Não conhecia nenhum trabalho de Debra Granik até ver a sua nova peça, que estreou e granjeou sucesso no Sundance Film Festival 2010, e é com satisfação que afirmo que farei por ver o resto. Winter's Bone é uma história de uma rapariga (Jennifer Lawrence, numa grande performance) que atravessa uma evolução muito bem contada entre a maturidade forçada e o desespero de uma mãe vigorosa, num retrato físico e psicológico, ao ter de embarcar na árdua jornada de procurar o pai para o entregar às autoridades, sob pena de ficar sem a grande quinta que enforma a sua vida, dos seus irmãos e da mãe doente. A comunidade em que se insere é pautada por teias de subtis foco de corrupção e controlo popular, isolada no sul dos EUA e a realizadora e a equipa de imagem fizeram-lhe grande jus, ao desenhar um ambiente remoto, pálido, gélido nos momentos tensos e verdadeiramente envolvente e mórbido na cena em que finalmente encontramos o pai de Ree. Para isso, pega num realismo que não se resigna ao documental, mas que faz uso da textura e da pintura das paisagens e do cenário country em que filma e usam uma câmara por vezes instável, de acordo com o desajuste daquela rapariga, daquela família, daquelas pessoas - a montagem é muito bem aproveitada, com cortes extremamente oportunos, narrativamente bem colocados e economizadores de tempo.

Monday, March 29, 2010

(500) Days of Summer (2009)


"Boy meets girl. Boy falls in love. Girl doesn't."
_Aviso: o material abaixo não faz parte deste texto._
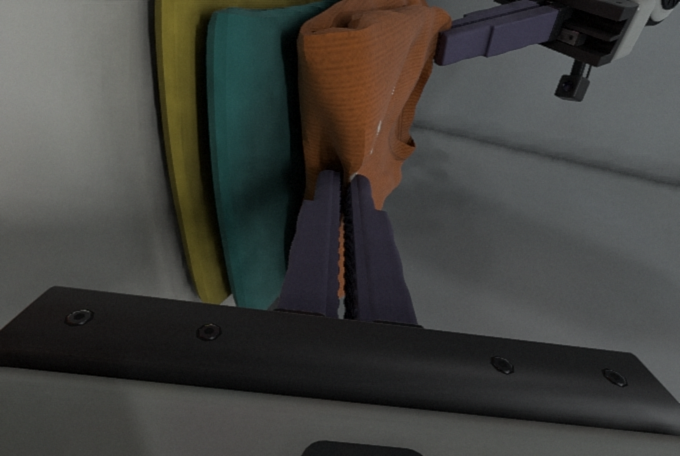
Depois de visto o filme, posso assegurar que é uma bela tagline; antes disso, juntamente com a informação sobre o género como sendo "uma comédia romântica", pode tornar-se pouco atractiva.

É, aliás, por aí que quero começar: não se entenda que é uma comédia romântica como aquelas a que estamos habituados a ver a um domingo à tarde (como aquelas com que o Ashton Kutcher nos costuma presentear). Nesses, a história gira basicamente à volta disto: 1) um homem e uma mulher estão profundamente apaixonados (sendo que, por vezes, ao início há uma certa hostilidade entre os dois); 2) a meio do filme há um turning point (provocado por um ex-marido, uma ex-namorada, a necessidade de mudar de cidade, um passado obscuro, por aí) e chega a fase da depressão/ódio (é aqui que, por vezes, acontecem certas situações que agravam a acidez da relação, coisa que só serve para dar mais hype ao ponto que se segue); 3) momento emocionante, com música emocionante, em que é prestada uma grande prova de amor; 4) fim.
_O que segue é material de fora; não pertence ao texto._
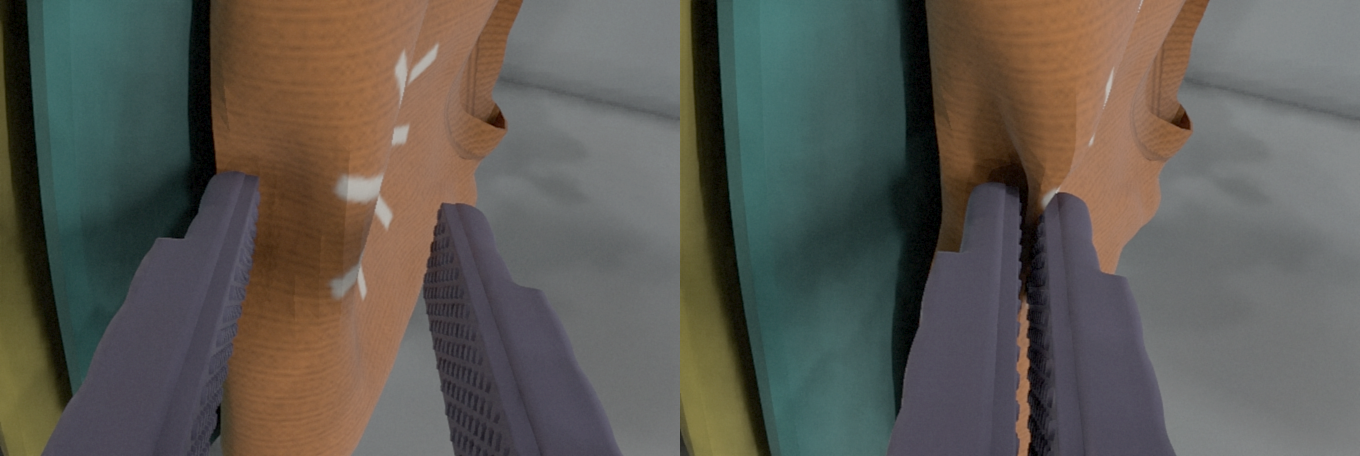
Por isso, acho que a divisão que o IMDB faz é mais indicada: "Comédia/Drama/Romance".

A história é isto (e completando a frase com que comecei esta análise):

1. Rapaz (Joseph Gordon Levitt, como Tom Hansen) conhece rapariga (Zooey Deschanel, como Summer Finn).
2. Rapaz (acredita no amor e no destino) apaixona-se por rapariga (não acredita no amor nem no destino). Rapariga não se apaixona por rapaz.
3. Rapaz e rapariga são namorados. O que foi dito no ponto acima mantém-se.
4. Rapariga acaba tudo do nada - não gosta dele e não quer nada sério. Rapaz fica destroçado.
5. Rapaz esquece rapariga (deixa de acreditar no amor e no destino). Rapariga casa com outro rapaz (passa a acreditar no amor e no destino).
6. Rapaz segue com a sua vida e conhece uma rapariga chamada ... Autumn (Outono).
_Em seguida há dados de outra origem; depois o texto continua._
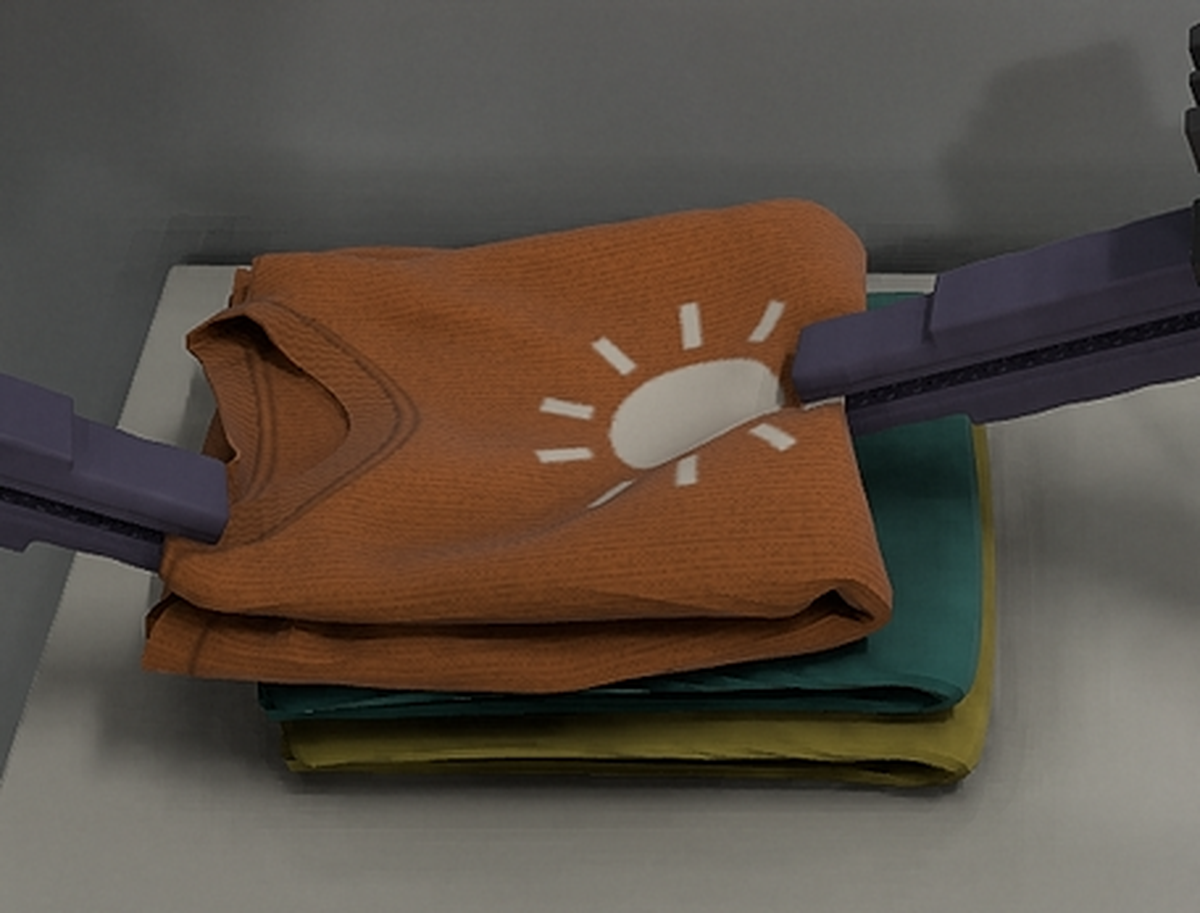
Uma frase que ilustra tudo isto que acabei de dizer faz, ela mesma, parte do guião do filme, logo nos segundos iniciais: "This is NOT a love story. This is a story ABOUT love."

É uma história engraçada, descontraída e que leva um rumo original e diferente. O final está particularmente pouco comum, mas sempre muito coerente. Depois tem umas piadas subtis, outras nem tanto, mas sempre muito bem concebidas. Gosto do modo como o filme é conduzido, andando para trás e para à frente, enquanto Tom desabafa com os amigos e com a irmãzinha.

Quanto aos actores, não achei o Joseph nada de especial. Já a Zooey, a primeira impressão é a de que passa muito despercebida; com a cara que está, parece que foi o "frete" filmar aquilo. No entanto, depois de pensar nisso à luz da história, fiquei a achar que era uma postura de "indiferença" que dá um toque especial à coisa.